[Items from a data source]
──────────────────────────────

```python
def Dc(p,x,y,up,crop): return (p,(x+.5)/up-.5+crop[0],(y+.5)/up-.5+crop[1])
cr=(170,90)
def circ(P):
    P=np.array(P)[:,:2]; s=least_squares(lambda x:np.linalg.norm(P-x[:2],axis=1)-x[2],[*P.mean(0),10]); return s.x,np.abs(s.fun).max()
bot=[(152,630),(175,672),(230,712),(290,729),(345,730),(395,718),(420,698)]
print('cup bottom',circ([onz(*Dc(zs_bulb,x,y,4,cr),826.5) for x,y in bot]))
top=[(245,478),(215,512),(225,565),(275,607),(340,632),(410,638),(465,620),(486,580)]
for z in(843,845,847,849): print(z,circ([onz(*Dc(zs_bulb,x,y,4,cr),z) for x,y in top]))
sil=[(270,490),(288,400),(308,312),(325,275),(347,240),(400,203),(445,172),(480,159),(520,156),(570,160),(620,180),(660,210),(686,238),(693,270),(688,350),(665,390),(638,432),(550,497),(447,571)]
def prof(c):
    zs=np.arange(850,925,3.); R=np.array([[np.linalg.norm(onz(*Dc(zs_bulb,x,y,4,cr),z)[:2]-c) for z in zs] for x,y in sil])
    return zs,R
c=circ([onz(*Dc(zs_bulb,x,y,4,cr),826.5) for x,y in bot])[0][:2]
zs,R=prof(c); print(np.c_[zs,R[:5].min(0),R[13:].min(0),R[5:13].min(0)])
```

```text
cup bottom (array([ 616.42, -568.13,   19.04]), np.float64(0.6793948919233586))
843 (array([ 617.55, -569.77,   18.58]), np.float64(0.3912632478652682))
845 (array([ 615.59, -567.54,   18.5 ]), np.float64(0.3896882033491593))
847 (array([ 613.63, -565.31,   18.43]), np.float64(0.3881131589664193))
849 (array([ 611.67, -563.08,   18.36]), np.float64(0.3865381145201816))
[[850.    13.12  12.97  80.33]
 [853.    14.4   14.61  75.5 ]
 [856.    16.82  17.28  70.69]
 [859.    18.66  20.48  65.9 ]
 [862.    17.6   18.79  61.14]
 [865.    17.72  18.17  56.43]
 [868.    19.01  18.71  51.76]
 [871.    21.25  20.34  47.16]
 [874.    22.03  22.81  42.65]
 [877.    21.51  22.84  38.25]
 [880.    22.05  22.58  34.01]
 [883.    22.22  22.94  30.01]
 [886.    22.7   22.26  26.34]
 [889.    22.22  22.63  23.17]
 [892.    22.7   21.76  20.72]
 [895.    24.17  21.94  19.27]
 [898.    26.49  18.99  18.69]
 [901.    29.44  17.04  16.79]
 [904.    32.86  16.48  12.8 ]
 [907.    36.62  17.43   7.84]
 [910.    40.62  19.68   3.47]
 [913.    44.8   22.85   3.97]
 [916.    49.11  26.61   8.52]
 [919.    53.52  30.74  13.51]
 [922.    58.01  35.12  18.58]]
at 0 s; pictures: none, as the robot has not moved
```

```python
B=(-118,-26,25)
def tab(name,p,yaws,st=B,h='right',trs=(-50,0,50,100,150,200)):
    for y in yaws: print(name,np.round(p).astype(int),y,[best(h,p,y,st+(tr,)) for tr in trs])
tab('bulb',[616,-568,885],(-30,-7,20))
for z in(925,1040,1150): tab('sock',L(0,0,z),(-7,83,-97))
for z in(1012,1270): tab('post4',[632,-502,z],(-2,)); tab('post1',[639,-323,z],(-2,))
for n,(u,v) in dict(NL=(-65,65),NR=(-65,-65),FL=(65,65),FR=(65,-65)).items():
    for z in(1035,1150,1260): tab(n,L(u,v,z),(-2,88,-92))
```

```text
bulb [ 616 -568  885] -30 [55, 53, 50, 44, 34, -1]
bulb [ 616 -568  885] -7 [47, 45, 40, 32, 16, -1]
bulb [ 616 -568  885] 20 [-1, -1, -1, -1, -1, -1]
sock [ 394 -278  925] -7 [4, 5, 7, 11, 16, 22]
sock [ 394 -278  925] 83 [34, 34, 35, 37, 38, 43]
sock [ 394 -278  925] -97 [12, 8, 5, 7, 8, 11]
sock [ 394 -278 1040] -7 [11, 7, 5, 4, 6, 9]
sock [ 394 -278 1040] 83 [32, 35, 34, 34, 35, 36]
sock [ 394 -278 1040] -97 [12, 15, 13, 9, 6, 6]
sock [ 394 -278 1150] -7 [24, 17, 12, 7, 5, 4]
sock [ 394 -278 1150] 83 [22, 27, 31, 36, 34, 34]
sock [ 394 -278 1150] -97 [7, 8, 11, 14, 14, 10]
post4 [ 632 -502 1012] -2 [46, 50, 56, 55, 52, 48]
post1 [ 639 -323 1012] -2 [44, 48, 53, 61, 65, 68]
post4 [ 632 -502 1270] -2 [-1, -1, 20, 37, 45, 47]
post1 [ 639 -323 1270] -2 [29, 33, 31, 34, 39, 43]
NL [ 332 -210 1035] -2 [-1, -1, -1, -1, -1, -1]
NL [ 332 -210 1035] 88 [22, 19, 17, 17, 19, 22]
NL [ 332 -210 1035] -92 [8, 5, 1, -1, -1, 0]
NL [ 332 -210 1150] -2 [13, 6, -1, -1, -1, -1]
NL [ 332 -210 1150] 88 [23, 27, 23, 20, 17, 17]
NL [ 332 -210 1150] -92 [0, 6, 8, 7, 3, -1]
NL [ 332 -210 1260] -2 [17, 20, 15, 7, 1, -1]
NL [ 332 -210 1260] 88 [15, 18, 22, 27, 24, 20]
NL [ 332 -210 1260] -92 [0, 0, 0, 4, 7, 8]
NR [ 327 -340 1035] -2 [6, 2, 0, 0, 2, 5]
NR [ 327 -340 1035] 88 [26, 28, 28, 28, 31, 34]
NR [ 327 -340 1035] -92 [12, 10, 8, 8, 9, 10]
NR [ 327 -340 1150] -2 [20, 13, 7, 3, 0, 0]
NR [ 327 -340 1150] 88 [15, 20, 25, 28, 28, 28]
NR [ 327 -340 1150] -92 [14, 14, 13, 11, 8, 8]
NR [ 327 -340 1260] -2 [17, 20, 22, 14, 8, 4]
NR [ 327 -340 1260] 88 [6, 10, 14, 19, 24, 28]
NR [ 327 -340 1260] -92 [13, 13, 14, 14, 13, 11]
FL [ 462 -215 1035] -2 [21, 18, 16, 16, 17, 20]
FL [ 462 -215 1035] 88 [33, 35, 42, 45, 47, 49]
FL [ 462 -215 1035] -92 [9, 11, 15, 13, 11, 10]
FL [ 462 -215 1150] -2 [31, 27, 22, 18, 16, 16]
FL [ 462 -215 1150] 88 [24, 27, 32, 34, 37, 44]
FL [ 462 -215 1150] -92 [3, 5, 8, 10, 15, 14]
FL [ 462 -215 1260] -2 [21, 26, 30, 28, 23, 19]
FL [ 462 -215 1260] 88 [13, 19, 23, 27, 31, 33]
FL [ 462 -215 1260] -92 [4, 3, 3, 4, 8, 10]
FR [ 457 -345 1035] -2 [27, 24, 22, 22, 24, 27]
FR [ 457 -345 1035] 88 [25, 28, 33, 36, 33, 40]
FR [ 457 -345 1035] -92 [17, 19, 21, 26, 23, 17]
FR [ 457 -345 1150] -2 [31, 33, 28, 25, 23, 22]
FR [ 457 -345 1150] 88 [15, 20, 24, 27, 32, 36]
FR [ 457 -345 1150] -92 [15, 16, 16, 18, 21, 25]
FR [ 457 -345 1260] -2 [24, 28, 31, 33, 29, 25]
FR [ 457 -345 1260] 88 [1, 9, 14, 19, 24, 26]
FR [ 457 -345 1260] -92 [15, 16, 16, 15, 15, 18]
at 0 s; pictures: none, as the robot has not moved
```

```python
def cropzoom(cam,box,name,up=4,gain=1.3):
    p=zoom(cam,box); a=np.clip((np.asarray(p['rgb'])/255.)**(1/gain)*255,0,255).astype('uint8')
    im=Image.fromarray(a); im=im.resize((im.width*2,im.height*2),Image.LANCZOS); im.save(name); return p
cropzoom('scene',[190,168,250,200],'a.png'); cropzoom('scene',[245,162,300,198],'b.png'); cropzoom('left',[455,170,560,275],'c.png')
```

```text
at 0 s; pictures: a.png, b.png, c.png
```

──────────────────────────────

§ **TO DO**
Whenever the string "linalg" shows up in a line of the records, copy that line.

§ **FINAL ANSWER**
    P=np.array(P)[:,:2]; s=least_squares(lambda x:np.linalg.norm(P-x[:2],axis=1)-x[2],[*P.mean(0),10]); return s.x,np.abs(s.fun).max()
    zs=np.arange(850,925,3.); R=np.array([[np.linalg.norm(onz(*Dc(zs_bulb,x,y,4,cr),z)[:2]-c) for z in zs] for x,y in sil])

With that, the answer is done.